Australia will use robots to kill the millions of stray cats
Posted July 18, 2023 by: Admin
European settlers introduced several animal species to Australia in the 18th century, including rabbits, foxes and cats. Unfortunately, this well-intentioned act had serious consequences for local ecosystems. Among these introduced species, feral cats have become a major problem, particularly in Western Australia. The exponential growth of their population has had a devastating impact on native species, leading to the progressive decline of endemic fauna.
In June 2023, the Western Australian authorities made a controversial announcement: they plan to use cutting-edge technology in the form of killer robots to tackle the feral cat population. This decision is a desperate measure to stem the ecological imbalance caused by the rampant proliferation of cats on the island.

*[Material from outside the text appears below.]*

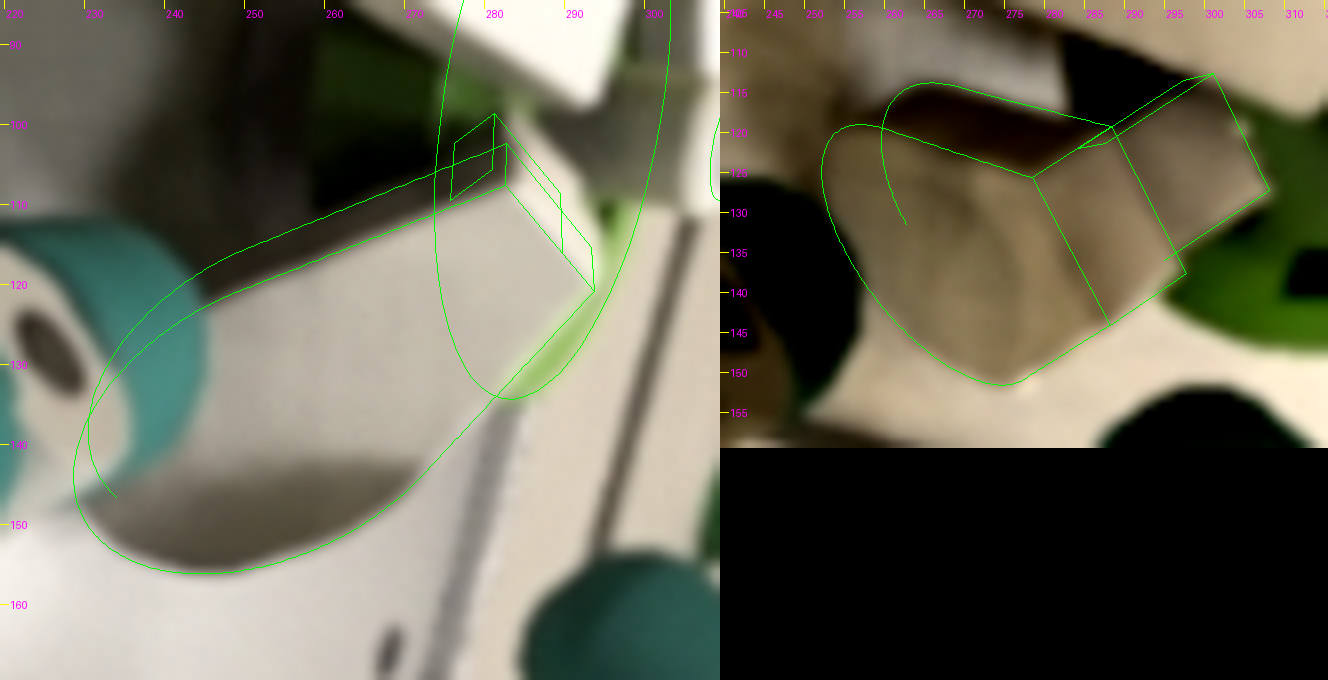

The gravity of the situation must be understood. A study published in March 2022 in the prestigious journal Diversity and Distributions revealed some shocking statistics. Cats, along with foxes, are responsible for the deaths of over 2.6 billion birds, reptiles and small mammals every year. This staggering figure underlines once again the urgency of tackling the feral cat problem to safeguard Australia’s unique and delicate biodiversity.
Robots to spot stray cats
Nearly 1000 images of numbats identified by #Felixers as non-targets at @perthzoo have cleared them for use with another threatened species. Felixers are feral cat grooming traps that use the shape and movement of an animal to detect and specifically target #feralcats. pic.twitter.com/5i79Qiun6V
— Biodiversity and Conservation Science (@Science_DBCA) July 21, 2020Advertisement:
Feral cats have devastated 27 native animal species and pose a serious threat to 120 others, according to a Geo report. Western Australia has responded by launching a massive A$7.6 million project to tackle this critical problem. The primary aim is to control the feral cat population, striking a balance between preserving biodiversity and animal welfare.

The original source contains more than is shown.